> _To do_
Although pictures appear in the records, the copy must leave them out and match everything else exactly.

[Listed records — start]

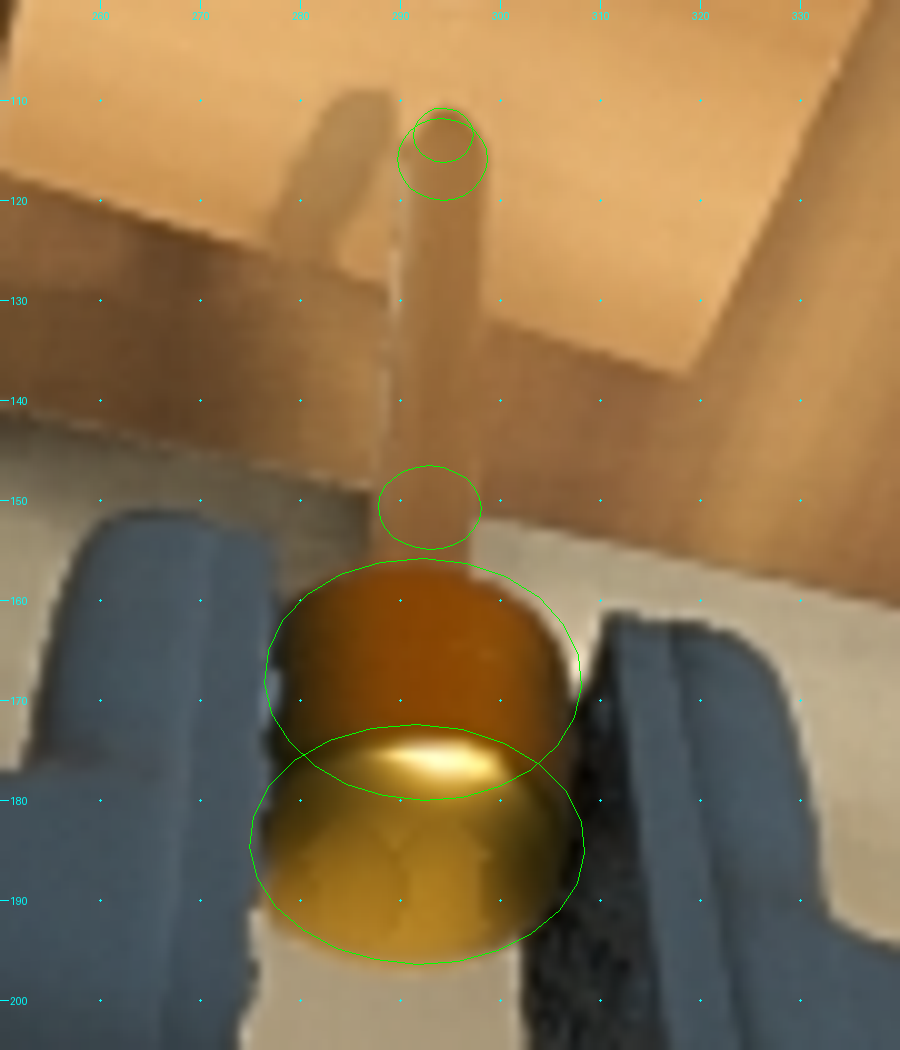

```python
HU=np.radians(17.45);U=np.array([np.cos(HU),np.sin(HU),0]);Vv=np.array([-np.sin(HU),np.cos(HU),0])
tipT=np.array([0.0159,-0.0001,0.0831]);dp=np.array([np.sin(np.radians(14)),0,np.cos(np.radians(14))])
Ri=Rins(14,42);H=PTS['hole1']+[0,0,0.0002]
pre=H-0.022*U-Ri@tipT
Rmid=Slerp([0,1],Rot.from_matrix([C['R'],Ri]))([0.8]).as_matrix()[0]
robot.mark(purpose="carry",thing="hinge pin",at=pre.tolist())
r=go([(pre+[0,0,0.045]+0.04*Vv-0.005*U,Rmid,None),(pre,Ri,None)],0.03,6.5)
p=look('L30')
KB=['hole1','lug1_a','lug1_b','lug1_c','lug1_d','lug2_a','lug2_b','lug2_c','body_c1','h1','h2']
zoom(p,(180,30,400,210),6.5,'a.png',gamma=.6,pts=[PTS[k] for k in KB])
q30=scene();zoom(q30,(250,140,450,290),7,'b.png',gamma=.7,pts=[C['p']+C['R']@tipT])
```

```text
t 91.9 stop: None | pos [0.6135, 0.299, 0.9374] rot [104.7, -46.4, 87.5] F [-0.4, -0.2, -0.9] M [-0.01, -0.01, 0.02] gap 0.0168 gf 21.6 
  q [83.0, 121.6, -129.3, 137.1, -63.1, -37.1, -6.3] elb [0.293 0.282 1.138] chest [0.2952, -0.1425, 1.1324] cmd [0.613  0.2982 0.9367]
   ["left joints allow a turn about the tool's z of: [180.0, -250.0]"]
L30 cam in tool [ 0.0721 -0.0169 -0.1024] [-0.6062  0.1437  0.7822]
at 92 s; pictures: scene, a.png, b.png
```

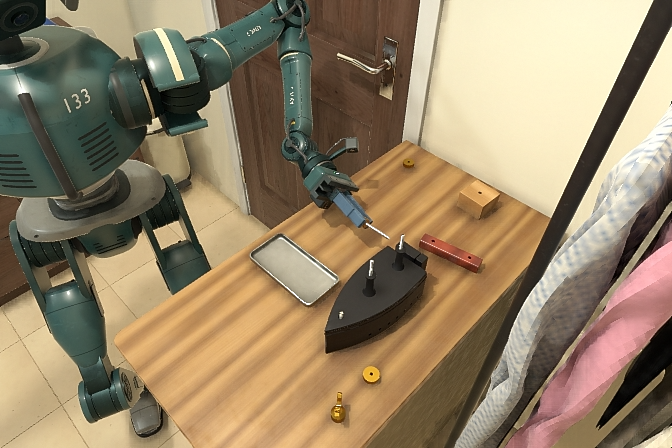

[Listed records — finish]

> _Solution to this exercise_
```python
HU=np.radians(17.45);U=np.array([np.cos(HU),np.sin(HU),0]);Vv=np.array([-np.sin(HU),np.cos(HU),0])
tipT=np.array([0.0159,-0.0001,0.0831]);dp=np.array([np.sin(np.radians(14)),0,np.cos(np.radians(14))])
Ri=Rins(14,42);H=PTS['hole1']+[0,0,0.0002]
pre=H-0.022*U-Ri@tipT
Rmid=Slerp([0,1],Rot.from_matrix([C['R'],Ri]))([0.8]).as_matrix()[0]
robot.mark(purpose="carry",thing="hinge pin",at=pre.tolist())
r=go([(pre+[0,0,0.045]+0.04*Vv-0.005*U,Rmid,None),(pre,Ri,None)],0.03,6.5)
p=look('L30')
KB=['hole1','lug1_a','lug1_b','lug1_c','lug1_d','lug2_a','lug2_b','lug2_c','body_c1','h1','h2']
zoom(p,(180,30,400,210),6.5,'a.png',gamma=.6,pts=[PTS[k] for k in KB])
q30=scene();zoom(q30,(250,140,450,290),7,'b.png',gamma=.7,pts=[C['p']+C['R']@tipT])
```

```text
t 91.9 stop: None | pos [0.6135, 0.299, 0.9374] rot [104.7, -46.4, 87.5] F [-0.4, -0.2, -0.9] M [-0.01, -0.01, 0.02] gap 0.0168 gf 21.6 
  q [83.0, 121.6, -129.3, 137.1, -63.1, -37.1, -6.3] elb [0.293 0.282 1.138] chest [0.2952, -0.1425, 1.1324] cmd [0.613  0.2982 0.9367]
   ["left joints allow a turn about the tool's z of: [180.0, -250.0]"]
L30 cam in tool [ 0.0721 -0.0169 -0.1024] [-0.6062  0.1437  0.7822]
at 92 s; pictures: scene, a.png, b.png
```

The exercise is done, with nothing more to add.